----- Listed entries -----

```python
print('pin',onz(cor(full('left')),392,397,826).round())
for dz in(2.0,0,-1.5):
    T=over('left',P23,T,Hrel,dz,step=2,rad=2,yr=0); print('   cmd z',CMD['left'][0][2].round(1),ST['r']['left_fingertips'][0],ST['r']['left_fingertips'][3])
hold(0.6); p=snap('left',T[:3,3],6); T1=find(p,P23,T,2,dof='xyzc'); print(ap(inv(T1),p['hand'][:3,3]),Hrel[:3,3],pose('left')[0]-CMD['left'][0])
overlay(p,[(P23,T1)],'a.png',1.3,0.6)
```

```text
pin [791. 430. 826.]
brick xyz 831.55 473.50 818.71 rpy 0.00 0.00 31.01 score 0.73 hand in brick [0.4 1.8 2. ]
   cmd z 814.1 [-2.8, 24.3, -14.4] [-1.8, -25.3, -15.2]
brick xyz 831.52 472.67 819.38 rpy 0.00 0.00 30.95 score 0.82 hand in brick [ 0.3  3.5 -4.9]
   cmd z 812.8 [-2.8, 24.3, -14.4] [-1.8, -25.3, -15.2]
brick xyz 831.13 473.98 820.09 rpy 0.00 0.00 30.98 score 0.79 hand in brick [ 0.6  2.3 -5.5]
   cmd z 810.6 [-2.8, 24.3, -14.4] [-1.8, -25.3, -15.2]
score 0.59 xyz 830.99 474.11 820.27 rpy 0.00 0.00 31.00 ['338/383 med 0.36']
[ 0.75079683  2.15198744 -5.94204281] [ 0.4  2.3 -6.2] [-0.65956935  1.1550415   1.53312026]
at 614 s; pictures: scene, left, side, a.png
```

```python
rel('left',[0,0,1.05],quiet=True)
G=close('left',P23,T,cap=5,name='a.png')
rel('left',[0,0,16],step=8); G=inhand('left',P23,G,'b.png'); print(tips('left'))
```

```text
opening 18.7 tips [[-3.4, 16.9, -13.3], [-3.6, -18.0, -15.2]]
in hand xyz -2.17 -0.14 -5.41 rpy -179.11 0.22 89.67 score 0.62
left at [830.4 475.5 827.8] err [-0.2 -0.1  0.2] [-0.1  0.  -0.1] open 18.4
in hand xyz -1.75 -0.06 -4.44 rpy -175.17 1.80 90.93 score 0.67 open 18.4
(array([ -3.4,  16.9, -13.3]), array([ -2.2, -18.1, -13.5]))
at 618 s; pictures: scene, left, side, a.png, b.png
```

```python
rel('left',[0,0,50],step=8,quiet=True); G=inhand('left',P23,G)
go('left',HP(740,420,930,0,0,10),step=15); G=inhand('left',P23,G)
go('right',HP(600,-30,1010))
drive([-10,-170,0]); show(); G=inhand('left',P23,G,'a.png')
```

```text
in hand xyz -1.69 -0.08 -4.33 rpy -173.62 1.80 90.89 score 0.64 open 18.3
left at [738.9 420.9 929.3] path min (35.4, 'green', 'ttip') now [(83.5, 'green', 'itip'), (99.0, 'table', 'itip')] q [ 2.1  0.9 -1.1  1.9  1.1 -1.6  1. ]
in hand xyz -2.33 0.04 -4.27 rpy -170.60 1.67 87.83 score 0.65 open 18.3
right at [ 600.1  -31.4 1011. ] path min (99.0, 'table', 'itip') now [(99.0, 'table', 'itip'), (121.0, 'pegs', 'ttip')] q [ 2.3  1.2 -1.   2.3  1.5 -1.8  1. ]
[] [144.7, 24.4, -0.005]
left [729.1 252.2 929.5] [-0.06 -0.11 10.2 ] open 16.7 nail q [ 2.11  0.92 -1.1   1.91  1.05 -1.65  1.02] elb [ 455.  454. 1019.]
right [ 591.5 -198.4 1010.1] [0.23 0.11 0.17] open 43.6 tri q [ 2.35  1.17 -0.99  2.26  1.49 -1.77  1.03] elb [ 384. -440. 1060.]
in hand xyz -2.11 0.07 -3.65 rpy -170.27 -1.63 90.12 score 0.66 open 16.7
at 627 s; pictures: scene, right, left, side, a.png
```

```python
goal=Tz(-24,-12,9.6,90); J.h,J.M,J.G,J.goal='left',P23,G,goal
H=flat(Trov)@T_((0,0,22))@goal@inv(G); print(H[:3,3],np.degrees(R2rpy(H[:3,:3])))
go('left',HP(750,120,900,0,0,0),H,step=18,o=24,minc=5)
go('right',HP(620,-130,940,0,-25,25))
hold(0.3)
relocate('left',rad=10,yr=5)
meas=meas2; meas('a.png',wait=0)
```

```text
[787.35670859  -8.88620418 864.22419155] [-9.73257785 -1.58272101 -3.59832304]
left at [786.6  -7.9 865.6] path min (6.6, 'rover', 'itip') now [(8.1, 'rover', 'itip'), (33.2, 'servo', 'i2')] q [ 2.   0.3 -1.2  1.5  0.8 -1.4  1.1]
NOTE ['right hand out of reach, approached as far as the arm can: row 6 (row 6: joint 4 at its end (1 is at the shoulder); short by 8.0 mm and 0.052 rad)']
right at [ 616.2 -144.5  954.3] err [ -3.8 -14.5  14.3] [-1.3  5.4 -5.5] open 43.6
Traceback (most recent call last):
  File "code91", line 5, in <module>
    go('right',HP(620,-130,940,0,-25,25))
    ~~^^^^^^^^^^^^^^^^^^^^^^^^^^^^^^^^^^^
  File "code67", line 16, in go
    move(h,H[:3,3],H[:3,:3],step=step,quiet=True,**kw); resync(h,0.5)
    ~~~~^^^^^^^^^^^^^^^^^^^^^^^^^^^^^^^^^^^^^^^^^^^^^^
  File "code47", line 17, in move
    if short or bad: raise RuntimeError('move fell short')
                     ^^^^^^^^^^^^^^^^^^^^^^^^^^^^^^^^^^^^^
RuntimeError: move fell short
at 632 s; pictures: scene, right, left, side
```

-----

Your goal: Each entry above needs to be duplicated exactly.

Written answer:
```python
print('pin',onz(cor(full('left')),392,397,826).round())
for dz in(2.0,0,-1.5):
    T=over('left',P23,T,Hrel,dz,step=2,rad=2,yr=0); print('   cmd z',CMD['left'][0][2].round(1),ST['r']['left_fingertips'][0],ST['r']['left_fingertips'][3])
hold(0.6); p=snap('left',T[:3,3],6); T1=find(p,P23,T,2,dof='xyzc'); print(ap(inv(T1),p['hand'][:3,3]),Hrel[:3,3],pose('left')[0]-CMD['left'][0])
overlay(p,[(P23,T1)],'a.png',1.3,0.6)
```

```text
pin [791. 430. 826.]
brick xyz 831.55 473.50 818.71 rpy 0.00 0.00 31.01 score 0.73 hand in brick [0.4 1.8 2. ]
   cmd z 814.1 [-2.8, 24.3, -14.4] [-1.8, -25.3, -15.2]
brick xyz 831.52 472.67 819.38 rpy 0.00 0.00 30.95 score 0.82 hand in brick [ 0.3  3.5 -4.9]
   cmd z 812.8 [-2.8, 24.3, -14.4] [-1.8, -25.3, -15.2]
brick xyz 831.13 473.98 820.09 rpy 0.00 0.00 30.98 score 0.79 hand in brick [ 0.6  2.3 -5.5]
   cmd z 810.6 [-2.8, 24.3, -14.4] [-1.8, -25.3, -15.2]
score 0.59 xyz 830.99 474.11 820.27 rpy 0.00 0.00 31.00 ['338/383 med 0.36']
[ 0.75079683  2.15198744 -5.94204281] [ 0.4  2.3 -6.2] [-0.65956935  1.1550415   1.53312026]
at 614 s; pictures: scene, left, side, a.png
```

```python
rel('left',[0,0,1.05],quiet=True)
G=close('left',P23,T,cap=5,name='a.png')
rel('left',[0,0,16],step=8); G=inhand('left',P23,G,'b.png'); print(tips('left'))
```

```text
opening 18.7 tips [[-3.4, 16.9, -13.3], [-3.6, -18.0, -15.2]]
in hand xyz -2.17 -0.14 -5.41 rpy -179.11 0.22 89.67 score 0.62
left at [830.4 475.5 827.8] err [-0.2 -0.1  0.2] [-0.1  0.  -0.1] open 18.4
in hand xyz -1.75 -0.06 -4.44 rpy -175.17 1.80 90.93 score 0.67 open 18.4
(array([ -3.4,  16.9, -13.3]), array([ -2.2, -18.1, -13.5]))
at 618 s; pictures: scene, left, side, a.png, b.png
```

```python
rel('left',[0,0,50],step=8,quiet=True); G=inhand('left',P23,G)
go('left',HP(740,420,930,0,0,10),step=15); G=inhand('left',P23,G)
go('right',HP(600,-30,1010))
drive([-10,-170,0]); show(); G=inhand('left',P23,G,'a.png')
```

```text
in hand xyz -1.69 -0.08 -4.33 rpy -173.62 1.80 90.89 score 0.64 open 18.3
left at [738.9 420.9 929.3] path min (35.4, 'green', 'ttip') now [(83.5, 'green', 'itip'), (99.0, 'table', 'itip')] q [ 2.1  0.9 -1.1  1.9  1.1 -1.6  1. ]
in hand xyz -2.33 0.04 -4.27 rpy -170.60 1.67 87.83 score 0.65 open 18.3
right at [ 600.1  -31.4 1011. ] path min (99.0, 'table', 'itip') now [(99.0, 'table', 'itip'), (121.0, 'pegs', 'ttip')] q [ 2.3  1.2 -1.   2.3  1.5 -1.8  1. ]
[] [144.7, 24.4, -0.005]
left [729.1 252.2 929.5] [-0.06 -0.11 10.2 ] open 16.7 nail q [ 2.11  0.92 -1.1   1.91  1.05 -1.65  1.02] elb [ 455.  454. 1019.]
right [ 591.5 -198.4 1010.1] [0.23 0.11 0.17] open 43.6 tri q [ 2.35  1.17 -0.99  2.26  1.49 -1.77  1.03] elb [ 384. -440. 1060.]
in hand xyz -2.11 0.07 -3.65 rpy -170.27 -1.63 90.12 score 0.66 open 16.7
at 627 s; pictures: scene, right, left, side, a.png
```

```python
goal=Tz(-24,-12,9.6,90); J.h,J.M,J.G,J.goal='left',P23,G,goal
H=flat(Trov)@T_((0,0,22))@goal@inv(G); print(H[:3,3],np.degrees(R2rpy(H[:3,:3])))
go('left',HP(750,120,900,0,0,0),H,step=18,o=24,minc=5)
go('right',HP(620,-130,940,0,-25,25))
hold(0.3)
relocate('left',rad=10,yr=5)
meas=meas2; meas('a.png',wait=0)
```

```text
[787.35670859  -8.88620418 864.22419155] [-9.73257785 -1.58272101 -3.59832304]
left at [786.6  -7.9 865.6] path min (6.6, 'rover', 'itip') now [(8.1, 'rover', 'itip'), (33.2, 'servo', 'i2')] q [ 2.   0.3 -1.2  1.5  0.8 -1.4  1.1]
NOTE ['right hand out of reach, approached as far as the arm can: row 6 (row 6: joint 4 at its end (1 is at the shoulder); short by 8.0 mm and 0.052 rad)']
right at [ 616.2 -144.5  954.3] err [ -3.8 -14.5  14.3] [-1.3  5.4 -5.5] open 43.6
Traceback (most recent call last):
  File "code91", line 5, in <module>
    go('right',HP(620,-130,940,0,-25,25))
    ~~^^^^^^^^^^^^^^^^^^^^^^^^^^^^^^^^^^^
  File "code67", line 16, in go
    move(h,H[:3,3],H[:3,:3],step=step,quiet=True,**kw); resync(h,0.5)
    ~~~~^^^^^^^^^^^^^^^^^^^^^^^^^^^^^^^^^^^^^^^^^^^^^^
  File "code47", line 17, in move
    if short or bad: raise RuntimeError('move fell short')
                     ^^^^^^^^^^^^^^^^^^^^^^^^^^^^^^^^^^^^^
RuntimeError: move fell short
at 632 s; pictures: scene, right, left, side
```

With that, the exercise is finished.